Contradictory results have been reported regarding the toxicity of O₂^-. after hypoxic/ischemic injury to the immature brain. Whereas slightly worsened neuropathological outcome was observed in transgenic mice overexpressing Cu/Zn SOD and submitted to severe hypoxia/ischemia 27, several antioxidant molecules including SOD mimetics as O₂^-. dismuting metalloporphyrins were shown to be neuroprotective 26. One hypothesis is that Cu/Zn SOD transgenic mice produce excess H₂O₂ that in the immature brain is not cleared by the upregulation of the glutathione peroxidase as has been reported for adult animals 2862. However, an additional explanation would be that as the postnatal brain express increased amounts of the NMDA receptor 63, whose activation leads to increased O₂^-. generation 3435, an initial enhanced oxidative stress would occur. Taken together, this data suggest that in the immature brain subjected to ischemia/excitotoxicity, neurons at the lesion zone are very early submitted to an elevated oxidative stress, and therefore Cu/Zn SOD downregulation contributes to the further amplification of cell damage and neuronal cell death.

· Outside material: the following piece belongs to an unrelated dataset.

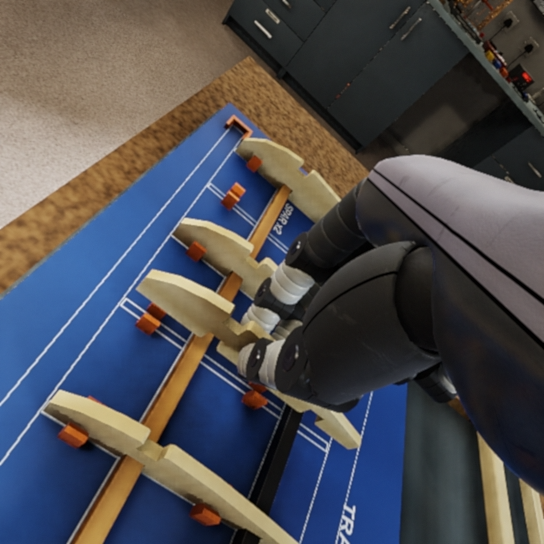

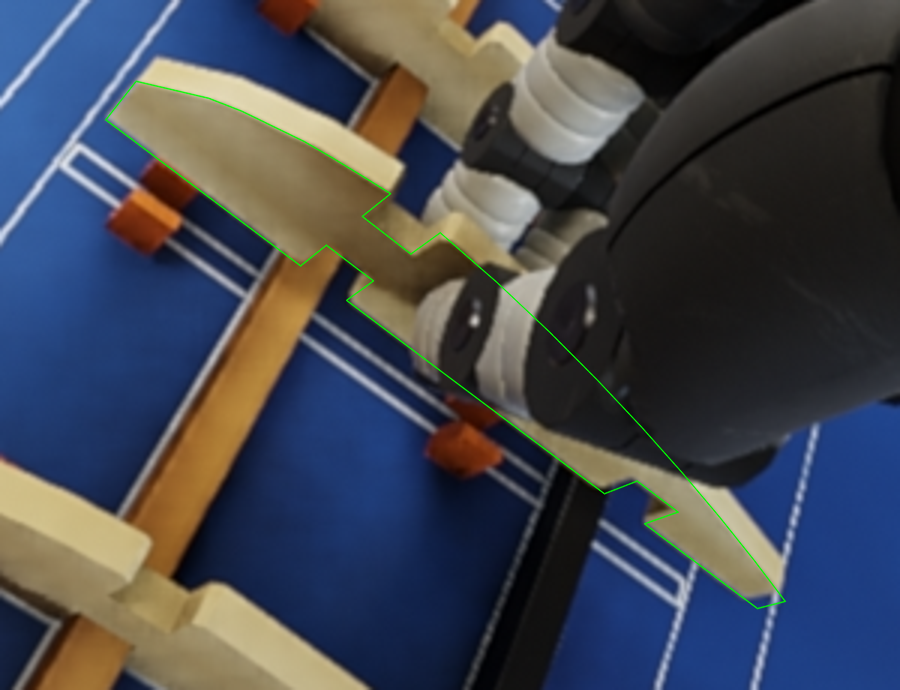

Although Cu/Zn SOD expression remains very low in compromised neurons, a return to normal expression levels is seen by 24 hours after lesion, and an increase in total enzyme level is observed later on. This secondary Cu/Zn SOD induction is due to upregulation in reactive hypertrophic astrocytes within the lesion site. We have shown in previous studies that these reactive astrocytes display activated NFκB from 10 hours after the excitotoxic lesion 53, which could contribute to the induction of the Cu/Zn SOD observed here. We have also shown that the hypertrophic Cu/Zn SOD-overexpressing astrocytes are heavily nitrated, and also display metallothionein I-II expression, suggesting an elevated rate of oxidative stress in this particular group of cells 48. Our findings in immature brain are in accordance with studies of adult brain damage that have shown induction of Cu/Zn SOD and Mn SOD in astrocytes several days after focal ischemia 37 excitotoxicity 1418, or in Alzheimer's disease and Down's Syndrome 16. In addition to the upregulated enzymatic antioxidant defences, astrocytes have been shown to produce their own glutathione and also provide neurons with cysteine, a rate-limiting precursor in neuronal glutathione synthesis 58. Thus, astrocytes seem to be the main cell type increasing the total antioxidant capabilities in the nervous tissue after a lesion, which can in addition explain their elevated resistance to cell death after an injury. In this sense, previous studies showed that Cu/Zn SOD-overexpressing astrocytes have increased resistance to oxidative damage 64 and attenuated oxidative inhibition of glutamate uptake 65, allowing for a maintenance of their physiological functions after a lesion.

Regarding microglial cells, it is somehow surprising that only a reduced number of reactive ameboid microglial cells express Cu/Zn SOD, and that this occurs very transiently, as in some circumstances activated microglia produce large amounts of oxygen radicals after a lesion including O₂^-. 66.

We believe that the results presented here highlight the importance of in vivo cell-localization studies for antioxidants, as some of the reactive species like O₂^-. do not diffuse across cell membranes and thus will most probably react within the cell where it is formed.